“But I don’t have a crystal ball,” she said.
Two driving factors for this hot market are low interest rates and fewer homes on the market than there are buyers, Geier said.
The average cost of a 30-year fixed-rate mortgage rose to 3.18% from the prior week’s 3.05%, according to Bankrate.com’s national survey of lenders. Last month rates set a record low of 2.93%.
Jeff Haymond, dean of Cedarville’s School of Business Administration, said he expects the Federal Reserve to keep interest rates low as long as they can, which in turn will keep the housing market “red hot.”
“I don’t see this changing for several years,” Haymond said. “It’s a hot market. It is a seller’s market. I believe it’s going to be a seller’s market for a while. I do see higher home prices maybe cooling the market a bit, but from red hot to only medium hot.”
Interest rates are lower than they’ve been in the past five years, he said, and rates are low on a broader, historical scale, too.
“Every rise in interest rates drives the housing market. Most people when they’re buying a house, they’re looking at housing affordability. (A low interest rate) enables purchases of much higher value houses,” he said.

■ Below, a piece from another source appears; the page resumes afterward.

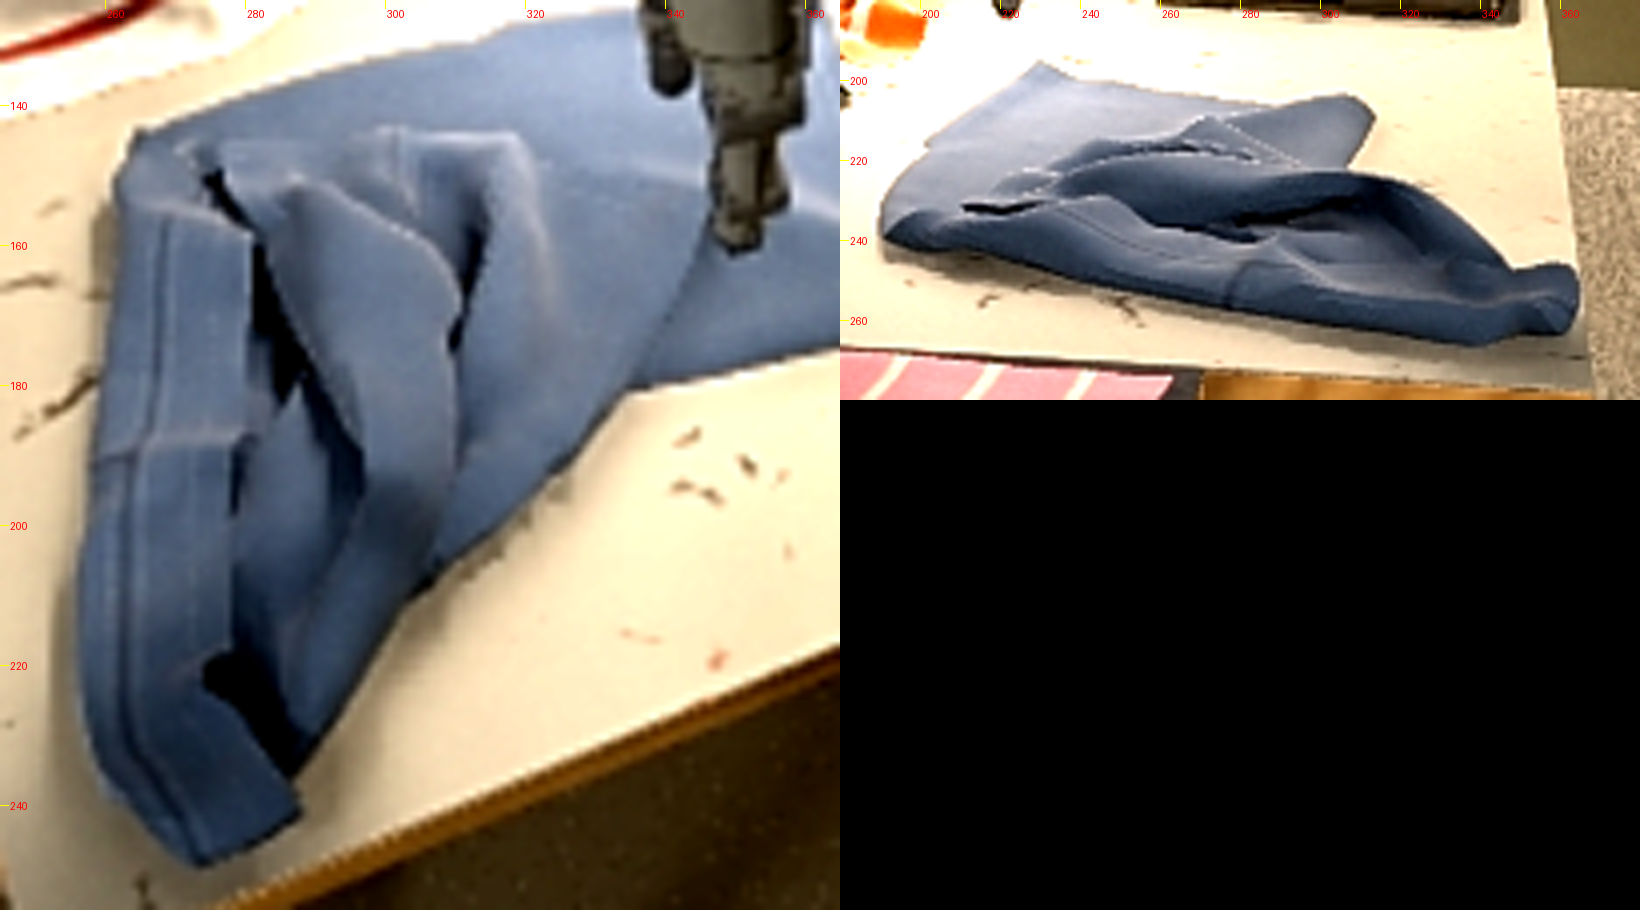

Austin Castro, a realtor at Coldwell Banker, said he doesn’t see an end in sight to the way homes have been selling.
“There is so much demand that is pent up,” he said. “We have clients that have been looking for over a year. We don’t see this high demand environment changing for a while.”
Consumers are more educated than ever because they have tools at their fingertips like the internet, Castro said, so they steer clear of homes that are “grossly overpriced.”
“The market is efficient,” Castro said. “While it is a ‘seller’s market,’ and properties are selling faster than ever, things are not totally out of balance. Buyers are able to make informed decisions. Prices are ticking up due to lack of supply, but the data buyers have keeps prices from going out of whack.”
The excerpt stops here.